To what, Lovelace, shall we attribute the tenderness which a reputed father frequently shows to the children of another man?—What is that, I pray thee, which we call nature, and natural affection? And what has man to boast of as to sagacity and penetration, when he is as easily brought to cover and rear, and even to love, and often to prefer, the product of another’s guilt with his wife or mistress, as a hen or a goose the eggs, and even young, of others of their kind?
Nay, let me ask, if instinct, as it is called, in the animal creation, does not enable them to distinguish their own, much more easily than we, with our boasted reason and sagacity, in this nice particular, can do?

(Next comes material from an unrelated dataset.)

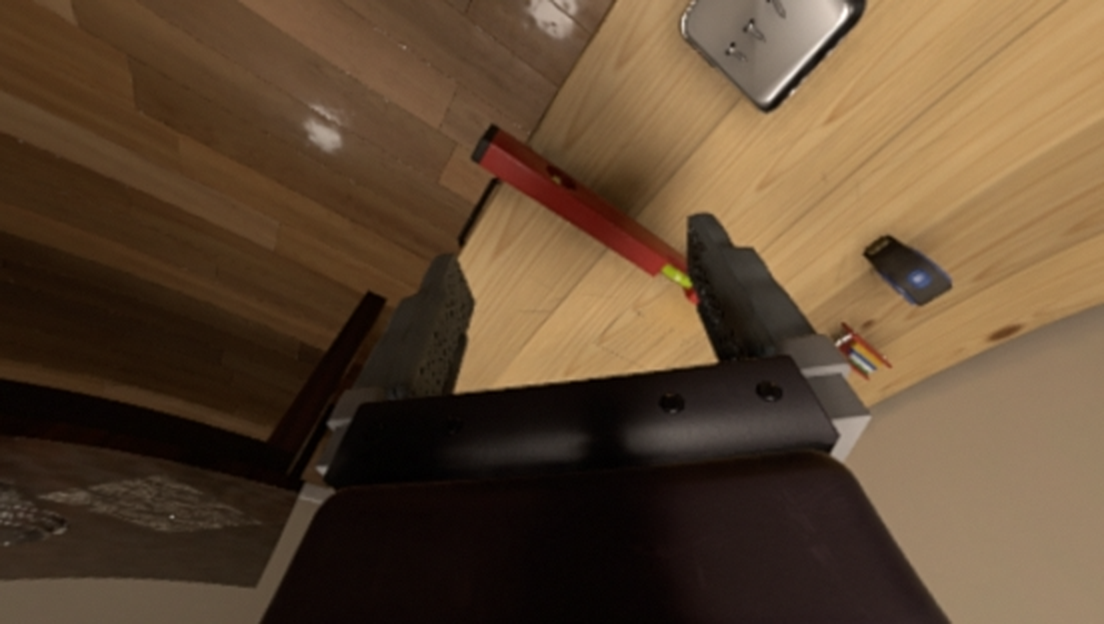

If some men, who have wives but of doubtful virtue, considered this matter duly, I believe their inordinate ardour after gain would be a good deal cooled, when they could not be certain (though their mates could) for whose children they were elbowing, bustling, griping, and perhaps cheating, those with whom they have concerns, whether friends, neighbours, or more certain next-of-kin, by the mother’s side however.
But I will not push this notion so far as it might be carried; because, if propagated, it might be of unsocial or unnatural consequence; since women of virtue would perhaps be more liable to suffer by the mistrusts and caprices or bad-hearted and foolish-headed husbands, than those who can screen themselves from detection by arts and hypocrisy, to which a woman of virtue cannot have recourse. And yet, were this notion duly and generally considered, it might be attended with no bad effects; as good education, good inclinations, and established virtue, would be the principally-sought-after qualities; and not money, when a man (not biased by mere personal attractions) was looking round him for a partner in his fortunes, and for a mother of his future children, which are to be the heirs of his possessions, and to enjoy the fruits of his industry.

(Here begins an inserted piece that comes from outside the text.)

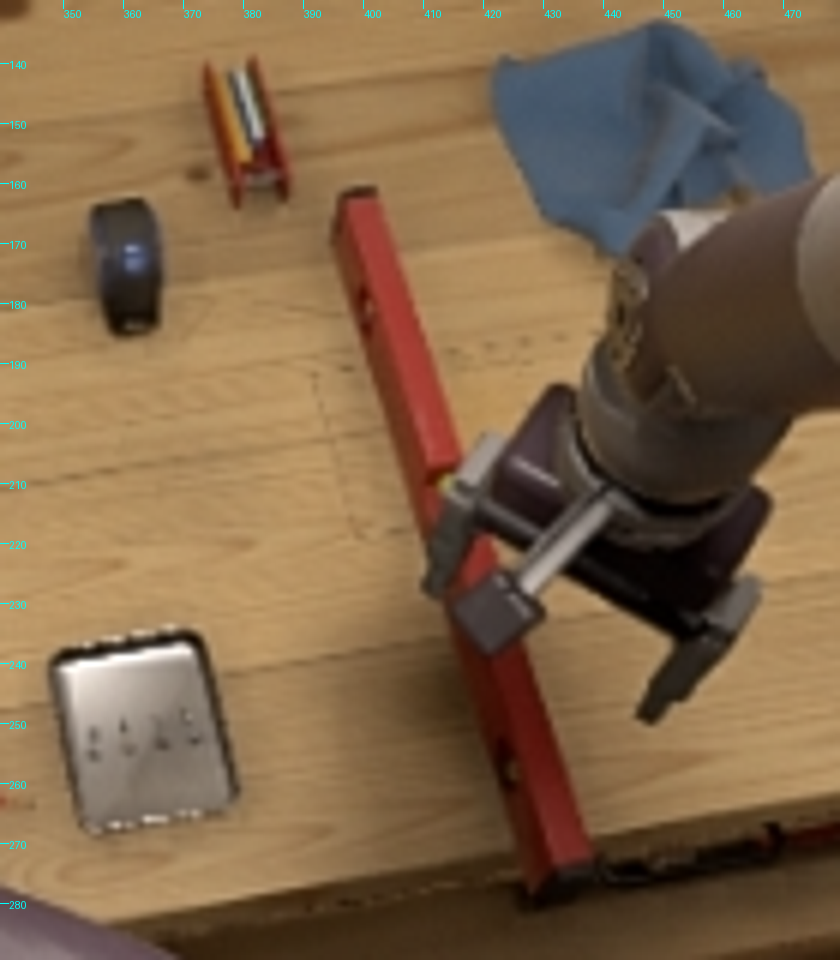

But to return to poor Belton.
If I have occasion for your assistance, and that of our compeers, in reinstating the poor fellow, I will give you notice. Meantime, I have just now been told that Thomasine declares she will not stir; for, it seems, she suspects that measures will be fallen upon to make her quit. She is Mrs. Belton, she says, and will prove her marriage.
If she would give herself these airs in his lifetime, what would she attempt to do after his death?

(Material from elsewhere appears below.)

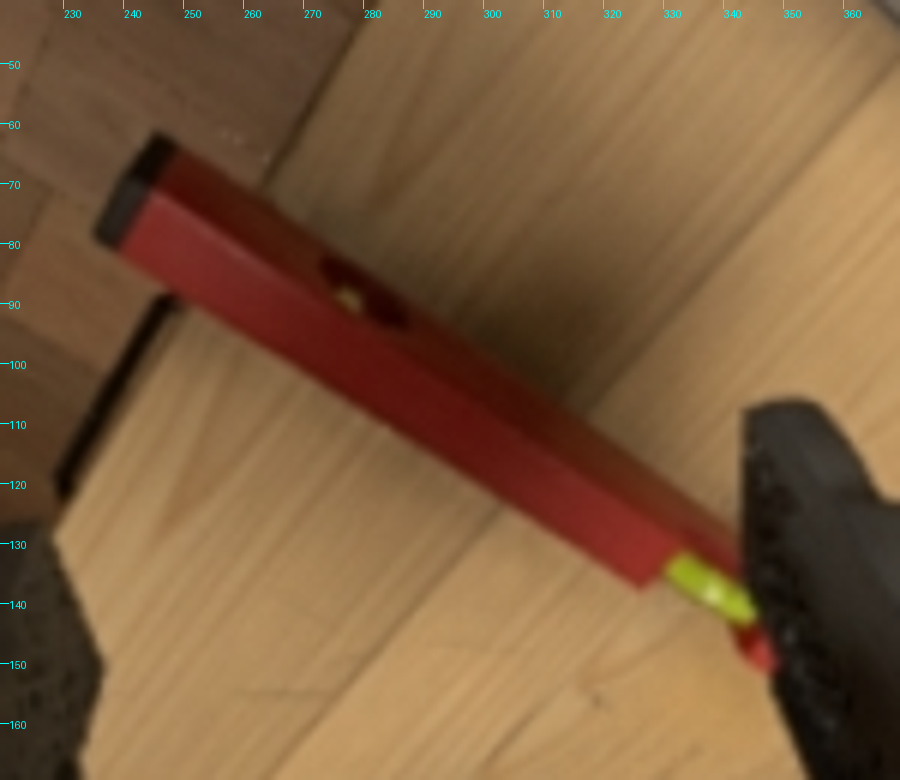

Her boy threatens anybody who shall presume to insult their mother. Their father (as they call poor Belton) they speak of as an unnatural one. And their probably true father is forever there, hostilely there, passing for her cousin, as usual: now her protecting cousin.
Hardly ever, I dare say, was there a keeper that did not make keeperess; who lavished away on her kept-fellow what she obtained from the extravagant folly of him who kept her.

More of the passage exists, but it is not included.